Dietro questo progetto, per come delineato, oltre alla prima finalità chiaramente identificabile che è quella di diffondere il più possibile i servizi pubblici digitali per il tramite di un unico punto di accesso. C’è un altro obiettivo, meno manifesto ma altrettanto importante, vale a dire la standardizzazione nel procedimento di fornitura del servizio digitale, sia dal lato front end (esperienza con l’utente), che per quanto concerne il back end (il modo in cui lo strumento è sviluppato, opera e conserva e trasmette le informazioni).
Ciò con un unico standard di sicurezza, un unico luogo in cui sono raccolti i dati (Cloud) secondo un unico registro degli scambi dei dati fra amministrazioni e fra cittadini e amministrazioni. Sviluppo Open source, quindi, significa anche maggior controllo sul codice e maggiore trasparenza.

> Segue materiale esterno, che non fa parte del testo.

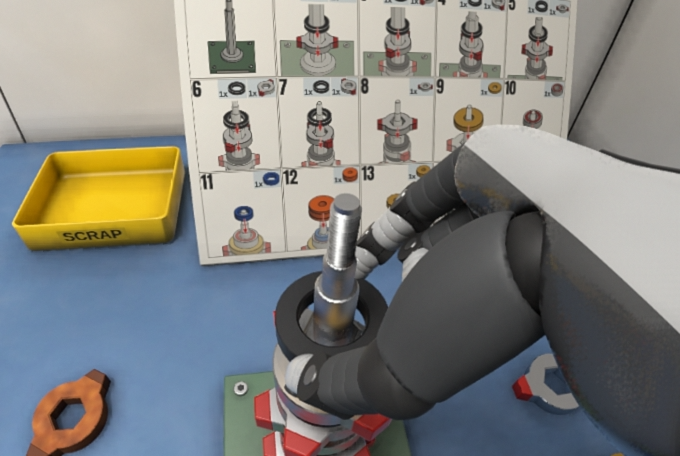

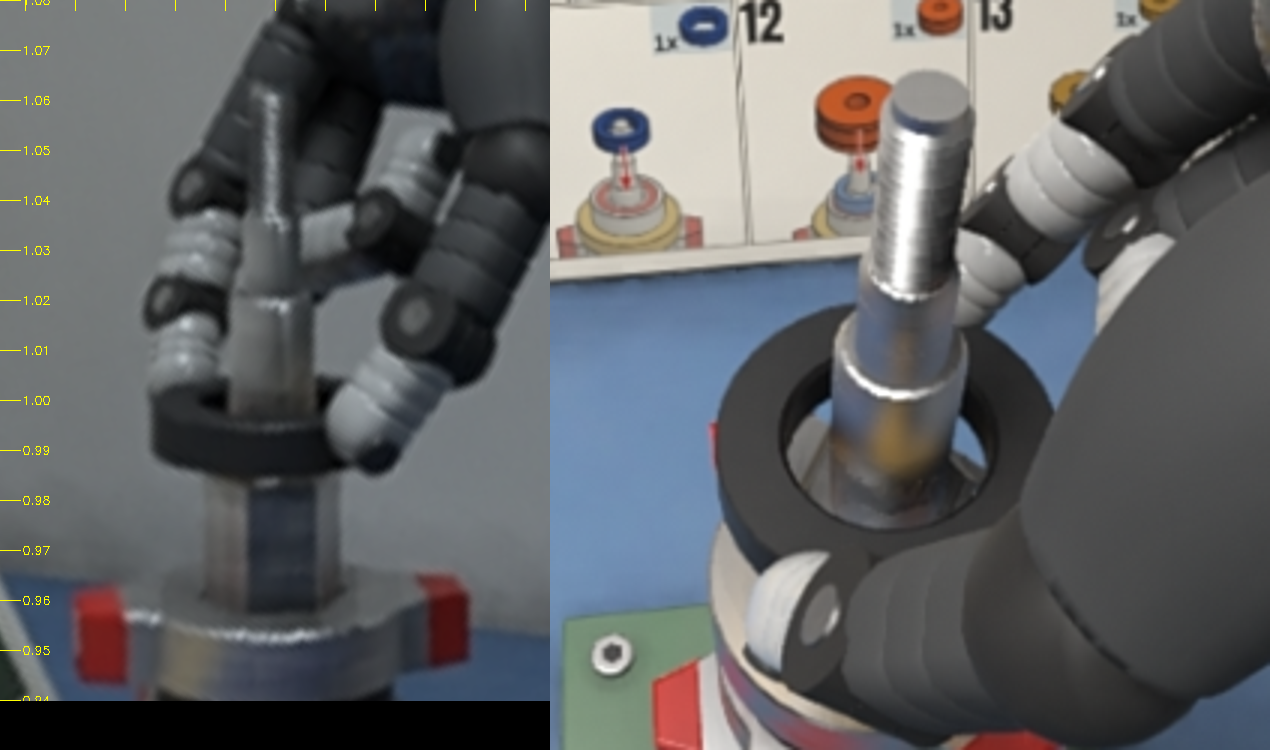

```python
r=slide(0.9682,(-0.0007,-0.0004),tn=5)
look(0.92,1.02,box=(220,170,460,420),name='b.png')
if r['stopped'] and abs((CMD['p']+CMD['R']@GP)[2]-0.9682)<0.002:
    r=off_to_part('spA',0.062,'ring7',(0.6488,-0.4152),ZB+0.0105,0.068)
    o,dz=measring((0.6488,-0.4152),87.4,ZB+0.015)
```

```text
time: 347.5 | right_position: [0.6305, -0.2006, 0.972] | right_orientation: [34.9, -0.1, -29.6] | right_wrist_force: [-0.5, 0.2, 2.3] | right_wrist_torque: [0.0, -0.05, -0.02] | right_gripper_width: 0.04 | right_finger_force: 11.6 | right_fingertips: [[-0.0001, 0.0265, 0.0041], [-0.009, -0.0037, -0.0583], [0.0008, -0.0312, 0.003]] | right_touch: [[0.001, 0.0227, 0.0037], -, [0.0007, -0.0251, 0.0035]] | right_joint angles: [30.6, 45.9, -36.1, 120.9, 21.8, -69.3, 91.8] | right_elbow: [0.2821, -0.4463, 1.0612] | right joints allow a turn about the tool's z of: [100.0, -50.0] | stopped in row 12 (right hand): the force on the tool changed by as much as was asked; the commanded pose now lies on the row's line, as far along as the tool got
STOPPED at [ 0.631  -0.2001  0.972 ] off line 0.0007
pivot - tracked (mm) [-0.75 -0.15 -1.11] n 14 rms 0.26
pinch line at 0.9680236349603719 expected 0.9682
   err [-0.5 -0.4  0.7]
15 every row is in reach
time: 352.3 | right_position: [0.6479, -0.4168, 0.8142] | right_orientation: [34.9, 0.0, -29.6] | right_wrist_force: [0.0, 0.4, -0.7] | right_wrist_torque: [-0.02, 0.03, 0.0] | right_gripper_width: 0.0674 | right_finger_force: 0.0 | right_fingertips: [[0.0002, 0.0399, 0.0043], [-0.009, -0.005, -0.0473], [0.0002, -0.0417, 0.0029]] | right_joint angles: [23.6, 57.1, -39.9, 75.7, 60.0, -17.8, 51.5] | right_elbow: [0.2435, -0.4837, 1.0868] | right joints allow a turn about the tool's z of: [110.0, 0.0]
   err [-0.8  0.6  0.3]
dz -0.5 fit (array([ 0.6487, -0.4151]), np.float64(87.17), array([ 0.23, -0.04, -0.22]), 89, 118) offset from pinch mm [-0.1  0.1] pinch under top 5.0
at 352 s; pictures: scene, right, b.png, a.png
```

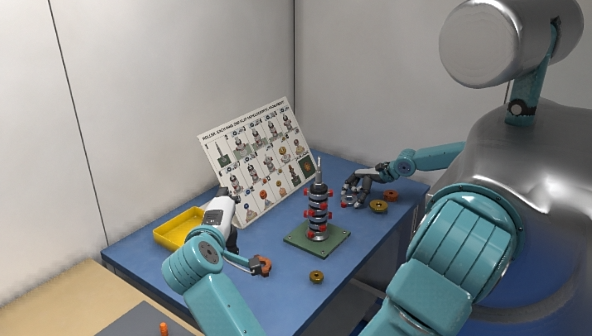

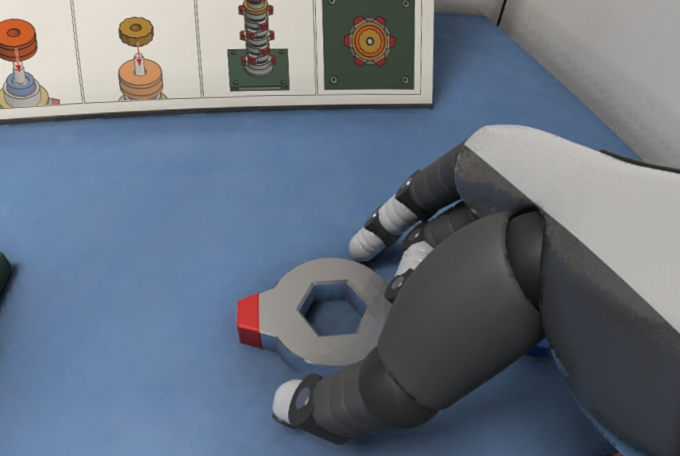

Una PA che “risolve problemi” grazie al PNRR? Ecco le tecnologie per cambiare davvero
Problemi ancora aperti
Vi sono, ovviamente, diverse questioni giuridiche che restano aperte. Il primo aspetto riguarda la centralizzazione dello sviluppo delle infrastrutture digitali e la sussidiarietà verticale per i servizi pubblici: il coordinamento dei dati statistici e informatici dell’amministrazione statale, regionale e locale è materia di competenza legislativa esclusiva dello Stato ex art. 117 della Costituzione. D’altra parte, il principio di sussidiarietà verticale (art. 118 della Costituzione) richiede che le attività amministrative siano di competenza dell’ente più vicino al territorio e ai cittadini (quindi, di norma, i Comuni).
Permangono dei problemi classici, come quelli relativi alla conservazione dei dati, limitazioni degli ambiti di utilizzo degli stessi. Particolarmente rilevante è il profilo di responsabilità del soggetto che certifica la liceità dell’estrazione dei dati, per il quale occorre attendere le linee guida dell’AGID sul punto.
Non da ultimo, esiste un problema sistemico di mancanza di competenze professionali all’interno delle amministrazioni. La formazione non è stata finora adeguata, anche perché le riforme sono sempre state fatte senza investimenti economici. Un passo avanti in questo senso è rappresentato dall’articolo 31-bis del decreto Legge 152/2021 che consente alle amministrazioni pubbliche di assumere personale aggiuntivo a tempo determinato al solo fine di realizzare i progetti previsti dal PNRR, rendicontando le spese direttamente nei progetti, grazie anche all’articolo 1 del decreto Legge 80/2021 sul rafforzamento della capacità amministrativa.